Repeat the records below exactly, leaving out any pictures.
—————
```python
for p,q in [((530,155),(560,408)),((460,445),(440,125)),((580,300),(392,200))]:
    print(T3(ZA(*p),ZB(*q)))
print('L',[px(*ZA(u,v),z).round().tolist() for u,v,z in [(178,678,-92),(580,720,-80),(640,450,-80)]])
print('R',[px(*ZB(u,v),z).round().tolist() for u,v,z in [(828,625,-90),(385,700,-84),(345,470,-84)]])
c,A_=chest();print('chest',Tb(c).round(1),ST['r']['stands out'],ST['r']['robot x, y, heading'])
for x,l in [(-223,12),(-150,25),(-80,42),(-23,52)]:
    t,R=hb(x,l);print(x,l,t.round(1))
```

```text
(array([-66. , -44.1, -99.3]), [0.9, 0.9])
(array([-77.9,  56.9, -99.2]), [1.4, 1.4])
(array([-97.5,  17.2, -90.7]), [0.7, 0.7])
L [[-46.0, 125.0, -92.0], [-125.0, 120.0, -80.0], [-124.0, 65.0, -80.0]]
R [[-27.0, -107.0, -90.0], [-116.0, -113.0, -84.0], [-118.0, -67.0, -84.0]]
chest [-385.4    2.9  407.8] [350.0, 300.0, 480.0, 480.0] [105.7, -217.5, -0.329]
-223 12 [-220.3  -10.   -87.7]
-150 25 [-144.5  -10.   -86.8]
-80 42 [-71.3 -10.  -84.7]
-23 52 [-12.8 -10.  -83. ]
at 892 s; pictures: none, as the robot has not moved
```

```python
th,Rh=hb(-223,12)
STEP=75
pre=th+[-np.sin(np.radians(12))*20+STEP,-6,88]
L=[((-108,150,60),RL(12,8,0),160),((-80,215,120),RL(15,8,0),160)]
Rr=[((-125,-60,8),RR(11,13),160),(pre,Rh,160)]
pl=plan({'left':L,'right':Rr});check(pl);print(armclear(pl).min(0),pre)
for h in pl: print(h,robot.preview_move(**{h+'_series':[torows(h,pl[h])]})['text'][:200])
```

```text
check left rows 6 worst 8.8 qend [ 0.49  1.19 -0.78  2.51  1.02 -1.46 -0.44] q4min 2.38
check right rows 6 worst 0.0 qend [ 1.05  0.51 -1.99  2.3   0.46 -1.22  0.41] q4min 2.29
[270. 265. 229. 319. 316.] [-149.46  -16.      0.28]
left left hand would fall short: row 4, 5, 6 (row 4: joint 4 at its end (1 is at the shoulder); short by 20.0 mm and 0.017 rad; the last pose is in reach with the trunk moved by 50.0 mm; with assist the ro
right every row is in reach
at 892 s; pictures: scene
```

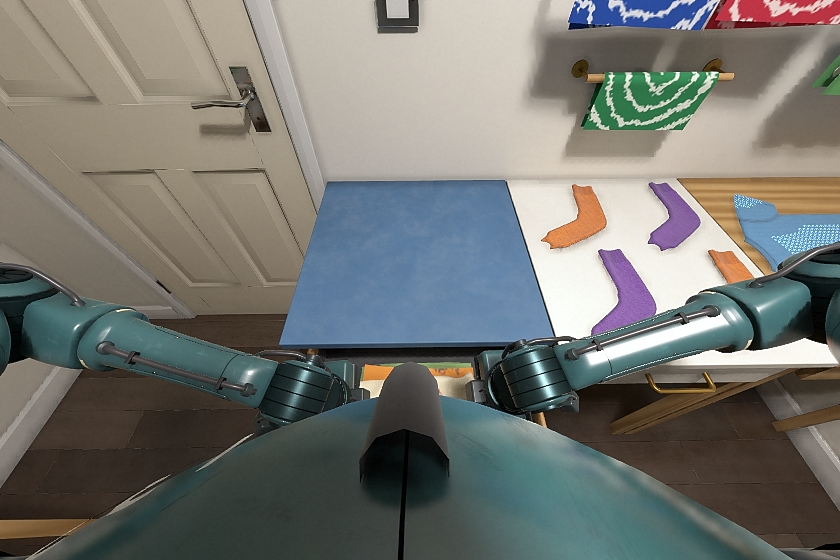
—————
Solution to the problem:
```python
for p,q in [((530,155),(560,408)),((460,445),(440,125)),((580,300),(392,200))]:
    print(T3(ZA(*p),ZB(*q)))
print('L',[px(*ZA(u,v),z).round().tolist() for u,v,z in [(178,678,-92),(580,720,-80),(640,450,-80)]])
print('R',[px(*ZB(u,v),z).round().tolist() for u,v,z in [(828,625,-90),(385,700,-84),(345,470,-84)]])
c,A_=chest();print('chest',Tb(c).round(1),ST['r']['stands out'],ST['r']['robot x, y, heading'])
for x,l in [(-223,12),(-150,25),(-80,42),(-23,52)]:
    t,R=hb(x,l);print(x,l,t.round(1))
```

```text
(array([-66. , -44.1, -99.3]), [0.9, 0.9])
(array([-77.9,  56.9, -99.2]), [1.4, 1.4])
(array([-97.5,  17.2, -90.7]), [0.7, 0.7])
L [[-46.0, 125.0, -92.0], [-125.0, 120.0, -80.0], [-124.0, 65.0, -80.0]]
R [[-27.0, -107.0, -90.0], [-116.0, -113.0, -84.0], [-118.0, -67.0, -84.0]]
chest [-385.4    2.9  407.8] [350.0, 300.0, 480.0, 480.0] [105.7, -217.5, -0.329]
-223 12 [-220.3  -10.   -87.7]
-150 25 [-144.5  -10.   -86.8]
-80 42 [-71.3 -10.  -84.7]
-23 52 [-12.8 -10.  -83. ]
at 892 s; pictures: none, as the robot has not moved
```

```python
th,Rh=hb(-223,12)
STEP=75
pre=th+[-np.sin(np.radians(12))*20+STEP,-6,88]
L=[((-108,150,60),RL(12,8,0),160),((-80,215,120),RL(15,8,0),160)]
Rr=[((-125,-60,8),RR(11,13),160),(pre,Rh,160)]
pl=plan({'left':L,'right':Rr});check(pl);print(armclear(pl).min(0),pre)
for h in pl: print(h,robot.preview_move(**{h+'_series':[torows(h,pl[h])]})['text'][:200])
```

```text
check left rows 6 worst 8.8 qend [ 0.49  1.19 -0.78  2.51  1.02 -1.46 -0.44] q4min 2.38
check right rows 6 worst 0.0 qend [ 1.05  0.51 -1.99  2.3   0.46 -1.22  0.41] q4min 2.29
[270. 265. 229. 319. 316.] [-149.46  -16.      0.28]
left left hand would fall short: row 4, 5, 6 (row 4: joint 4 at its end (1 is at the shoulder); short by 20.0 mm and 0.017 rad; the last pose is in reach with the trunk moved by 50.0 mm; with assist the ro
right every row is in reach
at 892 s; pictures: scene
```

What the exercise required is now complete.